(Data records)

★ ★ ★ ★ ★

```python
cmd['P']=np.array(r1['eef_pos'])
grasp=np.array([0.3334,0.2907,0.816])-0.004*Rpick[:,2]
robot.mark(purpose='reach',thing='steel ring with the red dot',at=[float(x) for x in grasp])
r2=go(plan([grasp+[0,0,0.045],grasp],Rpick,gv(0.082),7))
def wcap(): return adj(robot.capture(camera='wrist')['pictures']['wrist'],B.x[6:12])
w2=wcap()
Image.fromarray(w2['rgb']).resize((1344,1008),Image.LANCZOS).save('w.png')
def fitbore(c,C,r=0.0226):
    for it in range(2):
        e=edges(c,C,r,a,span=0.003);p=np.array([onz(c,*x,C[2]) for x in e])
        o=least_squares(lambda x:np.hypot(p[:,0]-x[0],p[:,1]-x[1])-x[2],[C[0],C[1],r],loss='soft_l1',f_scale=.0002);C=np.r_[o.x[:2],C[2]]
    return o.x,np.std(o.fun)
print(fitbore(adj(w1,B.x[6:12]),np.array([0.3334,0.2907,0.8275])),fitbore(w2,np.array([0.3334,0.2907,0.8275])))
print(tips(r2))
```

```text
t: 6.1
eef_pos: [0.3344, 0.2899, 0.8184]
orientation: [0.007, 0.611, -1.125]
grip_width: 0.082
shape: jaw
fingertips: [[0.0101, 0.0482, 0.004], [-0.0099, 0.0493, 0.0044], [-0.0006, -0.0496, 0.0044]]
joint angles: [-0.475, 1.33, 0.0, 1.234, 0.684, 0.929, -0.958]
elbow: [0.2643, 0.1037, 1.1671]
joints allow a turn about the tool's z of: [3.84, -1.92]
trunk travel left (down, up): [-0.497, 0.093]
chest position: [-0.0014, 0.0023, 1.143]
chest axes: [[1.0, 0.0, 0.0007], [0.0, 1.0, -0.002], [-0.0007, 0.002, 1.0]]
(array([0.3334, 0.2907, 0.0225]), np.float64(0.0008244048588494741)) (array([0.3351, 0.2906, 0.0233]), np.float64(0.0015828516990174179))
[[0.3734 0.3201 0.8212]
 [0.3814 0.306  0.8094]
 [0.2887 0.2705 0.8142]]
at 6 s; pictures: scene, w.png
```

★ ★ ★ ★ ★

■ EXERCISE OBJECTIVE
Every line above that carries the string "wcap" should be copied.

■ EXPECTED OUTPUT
def wcap(): return adj(robot.capture(camera='wrist')['pictures']['wrist'],B.x[6:12])
w2=wcap()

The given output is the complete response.